Ultimately, our faith should affect the way we think, act, and live. It should lead to action. If our faith is not producing fruit in our own life and in the life of others then our faith is dead. While we are held accountable for the way we use our time and gifts, it is not totally up to us to bear fruit. In John 15, Jesus tells us that he is the vine and we are the branches, when we remain in him we will bear fruit. The key to having a vineyard that bears fruit is to stay connected to Jesus through prayer, scripture, sacraments, service, and christian community. What state is your vineyard in?
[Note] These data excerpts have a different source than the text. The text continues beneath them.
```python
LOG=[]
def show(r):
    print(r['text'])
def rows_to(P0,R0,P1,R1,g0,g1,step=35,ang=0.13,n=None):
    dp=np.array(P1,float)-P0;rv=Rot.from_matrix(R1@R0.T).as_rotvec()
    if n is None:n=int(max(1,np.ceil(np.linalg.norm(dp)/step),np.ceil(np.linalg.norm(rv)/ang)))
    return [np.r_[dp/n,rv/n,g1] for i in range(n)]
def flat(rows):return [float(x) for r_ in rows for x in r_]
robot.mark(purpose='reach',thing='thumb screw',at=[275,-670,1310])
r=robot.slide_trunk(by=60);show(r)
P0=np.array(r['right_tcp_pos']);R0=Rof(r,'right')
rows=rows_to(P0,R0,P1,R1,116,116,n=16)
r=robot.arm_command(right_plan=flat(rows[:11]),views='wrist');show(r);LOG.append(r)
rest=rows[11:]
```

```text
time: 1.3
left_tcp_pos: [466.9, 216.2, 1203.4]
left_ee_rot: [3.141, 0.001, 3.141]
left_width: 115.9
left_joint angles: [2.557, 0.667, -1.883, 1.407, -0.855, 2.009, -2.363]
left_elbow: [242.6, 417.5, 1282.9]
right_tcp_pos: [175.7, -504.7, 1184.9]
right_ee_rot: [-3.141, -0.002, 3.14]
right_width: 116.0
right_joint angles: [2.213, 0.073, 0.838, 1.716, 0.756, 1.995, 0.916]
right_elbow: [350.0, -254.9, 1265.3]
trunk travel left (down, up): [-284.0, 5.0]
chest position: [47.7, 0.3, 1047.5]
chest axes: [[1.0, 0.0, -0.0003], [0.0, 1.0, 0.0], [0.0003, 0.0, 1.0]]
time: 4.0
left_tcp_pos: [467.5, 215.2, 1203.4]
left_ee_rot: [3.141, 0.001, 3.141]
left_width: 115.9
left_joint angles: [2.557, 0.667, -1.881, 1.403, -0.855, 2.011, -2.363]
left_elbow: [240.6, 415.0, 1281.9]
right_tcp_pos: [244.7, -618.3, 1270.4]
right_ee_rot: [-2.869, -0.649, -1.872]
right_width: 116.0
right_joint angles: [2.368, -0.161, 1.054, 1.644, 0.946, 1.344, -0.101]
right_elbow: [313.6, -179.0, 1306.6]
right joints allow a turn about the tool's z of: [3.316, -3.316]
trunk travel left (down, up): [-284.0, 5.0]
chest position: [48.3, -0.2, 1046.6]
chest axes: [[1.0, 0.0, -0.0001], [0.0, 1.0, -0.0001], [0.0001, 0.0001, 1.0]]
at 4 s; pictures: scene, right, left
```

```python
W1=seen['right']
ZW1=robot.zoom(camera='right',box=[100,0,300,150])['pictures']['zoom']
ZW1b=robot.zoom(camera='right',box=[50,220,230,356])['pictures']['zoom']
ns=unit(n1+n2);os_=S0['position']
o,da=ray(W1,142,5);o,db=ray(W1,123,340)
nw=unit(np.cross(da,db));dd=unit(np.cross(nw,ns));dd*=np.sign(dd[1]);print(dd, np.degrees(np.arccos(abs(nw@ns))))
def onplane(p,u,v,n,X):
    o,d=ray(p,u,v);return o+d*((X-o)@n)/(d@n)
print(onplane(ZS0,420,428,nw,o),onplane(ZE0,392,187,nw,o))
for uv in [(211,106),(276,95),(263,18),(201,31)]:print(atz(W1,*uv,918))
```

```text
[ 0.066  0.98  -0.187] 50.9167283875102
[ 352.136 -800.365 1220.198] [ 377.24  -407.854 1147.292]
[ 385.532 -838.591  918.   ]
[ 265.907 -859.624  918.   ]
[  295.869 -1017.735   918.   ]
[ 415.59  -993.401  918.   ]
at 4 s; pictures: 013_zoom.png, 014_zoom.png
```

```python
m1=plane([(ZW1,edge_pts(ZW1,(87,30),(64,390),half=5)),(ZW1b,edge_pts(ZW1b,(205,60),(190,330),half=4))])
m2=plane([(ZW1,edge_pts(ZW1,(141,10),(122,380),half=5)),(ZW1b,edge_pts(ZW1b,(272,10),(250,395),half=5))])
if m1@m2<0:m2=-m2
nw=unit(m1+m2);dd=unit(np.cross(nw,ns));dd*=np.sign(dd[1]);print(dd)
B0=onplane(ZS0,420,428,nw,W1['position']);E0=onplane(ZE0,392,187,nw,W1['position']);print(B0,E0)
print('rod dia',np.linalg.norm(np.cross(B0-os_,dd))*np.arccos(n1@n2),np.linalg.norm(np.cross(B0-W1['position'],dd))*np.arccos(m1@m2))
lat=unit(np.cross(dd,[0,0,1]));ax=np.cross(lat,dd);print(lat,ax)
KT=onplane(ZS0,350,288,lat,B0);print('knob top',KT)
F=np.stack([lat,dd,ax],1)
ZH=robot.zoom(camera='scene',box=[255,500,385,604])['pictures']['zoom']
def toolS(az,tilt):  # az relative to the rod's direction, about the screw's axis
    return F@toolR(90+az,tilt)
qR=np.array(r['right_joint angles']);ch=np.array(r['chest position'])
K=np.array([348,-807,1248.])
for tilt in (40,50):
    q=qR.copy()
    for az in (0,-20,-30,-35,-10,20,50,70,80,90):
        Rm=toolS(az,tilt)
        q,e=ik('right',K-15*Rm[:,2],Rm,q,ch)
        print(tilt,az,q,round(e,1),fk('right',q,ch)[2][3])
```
What fruit are you producing as a result of your faith? How can you stay better connected to the true vine, Jesus?
Reflection for Sunday October 15th, 2023
Sunday Gospel: Mt 22:1-14
In this parable, Jesus uses the image of a wedding feast to describe the Kingdom of God. This parable talks about how God welcomes everyone but not everyone accepts his invitation. Jesus used the idea of a wedding because we are all familiar with weddings and how it's a time to celebrate with friends and family. This connects to readers today because everyone likes to get invited to a wedding. Guests dress up and look presentable — no one would wear sweats because that would be considered rude or inappropriate! When Jesus invites us to the wedding feast, he is really inviting us to join him in the Kingdom of God. The real question is if we accept the invitation or not. Saying “yes!” Jesus can be said or shown in many different ways including talking to Jesus through prayer, cheering up a friend, or maybe being nice to someone who often annoys us. All of these ways are saying “yes!” To Jesus. What is one way you could say yes to Jesus?
This week's reflection is by Claire, MSJA class of 2027.